The one thing the hotel assistant manager had been unable to provide for him yet was a gun, so he had stripped a submachine gun from one of the men he had downed. Not his favorite weapon, under the circumstances. He’d much prefer a pistol, something he could conceal easily by his side. With no jacket to conceal the submachine gun, if he had to enter the lobby all eyes would be drawn to him.

By now, hotel officials would be converging on the site of the apparent explosion upstairs. It would be up to the assistant manager to square things once the investigation deepened. McCracken entered a second stairwell cautiously and began to thunder down the remaining floors.
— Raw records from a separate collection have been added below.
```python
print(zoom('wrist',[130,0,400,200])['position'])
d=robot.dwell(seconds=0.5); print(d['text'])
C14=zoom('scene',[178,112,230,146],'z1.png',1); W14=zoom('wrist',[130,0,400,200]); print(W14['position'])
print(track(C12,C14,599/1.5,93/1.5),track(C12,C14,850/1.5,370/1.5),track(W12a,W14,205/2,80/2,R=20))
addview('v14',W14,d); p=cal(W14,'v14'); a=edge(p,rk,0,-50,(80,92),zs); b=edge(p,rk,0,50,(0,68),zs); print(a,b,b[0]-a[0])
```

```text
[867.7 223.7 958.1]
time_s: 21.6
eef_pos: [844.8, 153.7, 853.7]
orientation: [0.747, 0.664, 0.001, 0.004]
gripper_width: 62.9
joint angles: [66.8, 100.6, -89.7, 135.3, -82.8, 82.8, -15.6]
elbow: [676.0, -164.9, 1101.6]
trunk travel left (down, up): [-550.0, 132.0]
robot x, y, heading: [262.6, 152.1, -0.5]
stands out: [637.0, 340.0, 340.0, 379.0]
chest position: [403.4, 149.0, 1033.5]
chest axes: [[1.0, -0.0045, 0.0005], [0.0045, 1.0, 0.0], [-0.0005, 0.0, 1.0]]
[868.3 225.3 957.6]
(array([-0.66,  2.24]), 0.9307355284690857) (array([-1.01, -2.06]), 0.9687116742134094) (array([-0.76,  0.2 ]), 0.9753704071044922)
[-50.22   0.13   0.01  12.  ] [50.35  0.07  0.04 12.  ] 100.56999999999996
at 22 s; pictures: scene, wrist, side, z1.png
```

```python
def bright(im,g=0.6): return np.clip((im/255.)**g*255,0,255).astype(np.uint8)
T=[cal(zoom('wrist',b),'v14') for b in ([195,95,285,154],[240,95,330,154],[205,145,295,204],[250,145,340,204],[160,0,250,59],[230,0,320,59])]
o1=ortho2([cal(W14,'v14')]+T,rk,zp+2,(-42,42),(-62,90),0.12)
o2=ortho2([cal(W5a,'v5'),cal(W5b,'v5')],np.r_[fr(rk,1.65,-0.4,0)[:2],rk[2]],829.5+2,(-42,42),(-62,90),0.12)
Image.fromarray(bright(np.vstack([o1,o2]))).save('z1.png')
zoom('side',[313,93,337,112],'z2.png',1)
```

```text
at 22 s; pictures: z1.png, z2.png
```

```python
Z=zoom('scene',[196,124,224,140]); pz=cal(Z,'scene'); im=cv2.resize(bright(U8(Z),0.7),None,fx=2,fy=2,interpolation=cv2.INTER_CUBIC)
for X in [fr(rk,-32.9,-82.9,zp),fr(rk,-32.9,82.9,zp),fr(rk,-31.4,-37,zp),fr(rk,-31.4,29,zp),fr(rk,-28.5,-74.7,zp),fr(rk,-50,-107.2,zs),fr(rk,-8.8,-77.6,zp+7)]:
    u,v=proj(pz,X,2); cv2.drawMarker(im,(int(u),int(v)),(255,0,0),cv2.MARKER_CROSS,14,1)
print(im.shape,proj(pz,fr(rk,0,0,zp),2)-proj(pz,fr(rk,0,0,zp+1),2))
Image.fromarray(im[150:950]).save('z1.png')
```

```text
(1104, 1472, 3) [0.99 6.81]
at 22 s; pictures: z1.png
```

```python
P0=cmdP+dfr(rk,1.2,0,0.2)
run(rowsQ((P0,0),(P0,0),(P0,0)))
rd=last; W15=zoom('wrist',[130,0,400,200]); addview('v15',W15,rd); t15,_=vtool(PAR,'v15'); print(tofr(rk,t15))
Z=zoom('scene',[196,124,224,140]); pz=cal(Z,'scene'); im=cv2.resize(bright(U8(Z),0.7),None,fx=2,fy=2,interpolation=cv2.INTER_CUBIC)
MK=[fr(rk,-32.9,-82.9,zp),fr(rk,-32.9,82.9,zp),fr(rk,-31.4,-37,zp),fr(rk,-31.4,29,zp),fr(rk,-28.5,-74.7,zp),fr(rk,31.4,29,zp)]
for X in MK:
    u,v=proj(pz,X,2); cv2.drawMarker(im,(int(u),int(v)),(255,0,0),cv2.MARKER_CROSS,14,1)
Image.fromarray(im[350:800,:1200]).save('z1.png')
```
His plan at this point was to bypass the lobby altogether. With any luck at all, these stairs would lead to the shopping and entertainment level contained beneath it. A garage was even possible, though his concern for Melissa’s state of mind had distracted him from making a thorough reconnaissance of the Büyük Efes.

McCracken was swinging over the railing to the staircase leading down from the lobby level when he heard the heavy footsteps charging upward. A single voice spoke rapidly, stopped, and then spoke again. Whoever was approaching must have had a microphone pinned to his lapel, just as the men he had dropped in the room above had. And the language, the language was …

German!

But who were these men? And what had brought them to Izmir on Blaine’s trail?

The man’s shape came within reach. He had his finger on the trigger of a submachine gun and managed to squeeze it just as McCracken pushed off the railing and threw his legs up into the barrel. The bullets stitched a ricocheting barrage against the concrete. The noise stung Blaine’s ears. He grabbed the German’s head and the man responded by butting him just over the eyebrows.